The Food & Drug Administration decided it was wrong to clear a knee implant made by ReGen Biologics Inc. (OTC:RGBO) in 2008, over-riding the objections of FDA reviewers.
The rescission means Hackensack, N.J.-based ReGen has to keep its Menaflex device off the market until it can prove its safety and effectiveness to the FDA’s satisfaction.
"The FDA has now concluded that the Menaflex device is intended to be used for different purposes and is technologically dissimilar from devices already on the market, called ‘predicate devices,’" according to a press release. "These differences can affect the safety and effectiveness of the Menaflex device. For example, instead of simply repairing or reinforcing damaged tissue like predicate devices, Menaflex is intended to stimulate the growth of new tissue to replace tissue that was surgically removed. Because of these differences, the Menaflex device should not have been cleared by the agency."
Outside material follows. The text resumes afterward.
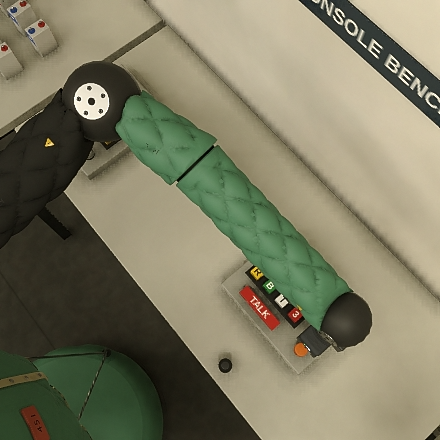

But before the federal watchdog agency rescinds the clearance, it wants ReGen to "discuss the appropriate marketing pathway for the device and what data it would need to provide a reasonable assurance of safety and effectiveness."
The Menaflex 510(k) clearance in December 2008 came despite the fact that the device often failed and required second operations — and over the objections of FDA scientists who opposed clearing the device. In September 2009 the agency admitted that undue influence from four New Jersey congressmen and former commissioner Andrew von Eschenbach affected the decision to green-light the device and announced an investigation into the foofaraw.
In March, the agency’s Orthopaedic and Rehabilitation Devices Panel at the Center for Devices and Radiological Health decided that, while the implant is reasonably safe, its effectiveness needed to be further analyzed. That decision came the same week that the FDA released a report saying Regen failed to produce adequate evidence that device was safe before it was cleared to hit the market.